Making Our Way Home: The Great Migration and the Black American Dream is another book that’s ideal for parents who are still reading to their kids and now have even more time than usual to do so. With illustrations by Rachelle Baker, the book provides a bridge between grade school history and Isabel Wilkerson’s The Warmth of Other Suns: The Epic Story of America’s Great Migration. Blair Imani charts how geographical shifts from South to North and rural to urban influenced the major arts, cultural and social movements of the 20th century, all the way up to the dawn of hip-hop.

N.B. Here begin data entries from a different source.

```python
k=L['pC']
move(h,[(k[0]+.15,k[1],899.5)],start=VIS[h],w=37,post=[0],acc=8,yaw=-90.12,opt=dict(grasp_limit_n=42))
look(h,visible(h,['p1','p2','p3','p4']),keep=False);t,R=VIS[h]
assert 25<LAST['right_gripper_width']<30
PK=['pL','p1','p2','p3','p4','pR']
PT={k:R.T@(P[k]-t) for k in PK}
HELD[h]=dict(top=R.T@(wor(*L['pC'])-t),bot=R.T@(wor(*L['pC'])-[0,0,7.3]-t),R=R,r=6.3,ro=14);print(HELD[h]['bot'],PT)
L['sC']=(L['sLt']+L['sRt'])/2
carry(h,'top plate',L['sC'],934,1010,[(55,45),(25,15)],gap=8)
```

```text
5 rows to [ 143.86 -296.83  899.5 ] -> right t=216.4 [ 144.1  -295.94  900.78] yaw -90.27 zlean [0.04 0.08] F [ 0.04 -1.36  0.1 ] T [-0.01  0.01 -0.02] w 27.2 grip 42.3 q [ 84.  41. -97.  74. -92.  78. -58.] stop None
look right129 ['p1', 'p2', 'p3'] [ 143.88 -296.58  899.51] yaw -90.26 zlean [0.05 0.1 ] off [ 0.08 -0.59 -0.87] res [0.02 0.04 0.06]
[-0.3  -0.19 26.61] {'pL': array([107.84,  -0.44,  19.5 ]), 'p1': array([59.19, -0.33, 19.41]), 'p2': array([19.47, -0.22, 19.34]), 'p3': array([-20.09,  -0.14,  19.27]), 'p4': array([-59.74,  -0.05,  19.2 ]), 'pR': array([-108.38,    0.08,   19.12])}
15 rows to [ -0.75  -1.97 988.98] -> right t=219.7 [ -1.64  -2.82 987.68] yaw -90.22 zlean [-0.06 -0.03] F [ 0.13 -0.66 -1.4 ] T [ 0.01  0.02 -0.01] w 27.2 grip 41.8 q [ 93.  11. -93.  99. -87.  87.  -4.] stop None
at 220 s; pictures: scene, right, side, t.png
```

The Complete Fiction of Nella Larsen by Nella Larsen

With Tessa Thompson and Ruth Negga starring in an upcoming adaptation of Passing, Nella Larsen’s novel from the Harlem Renaissance, this is an opportune time to acquaint yourself with Larsen’s work. The Complete Collection includes Passing, Quicksand and her short stories. “Literature at its best is a prescription. And the best writers imagine us all free,” Marita Golden writes in the forward. As we hunker down, the liberated women of Larsen’s repertoire beckon safely, and bravely, toward something else.

Soraya Nadia McDonald is the senior culture critic for Andscape. She writes about pop culture, fashion, the arts and literature. She is the 2020 winner of the George Jean Nathan prize for dramatic criticism, a 2020 finalist for the Pulitzer Prize in criticism and the runner-up for the 2019 Vernon Jarrett Medal for outstanding reporting on Black life.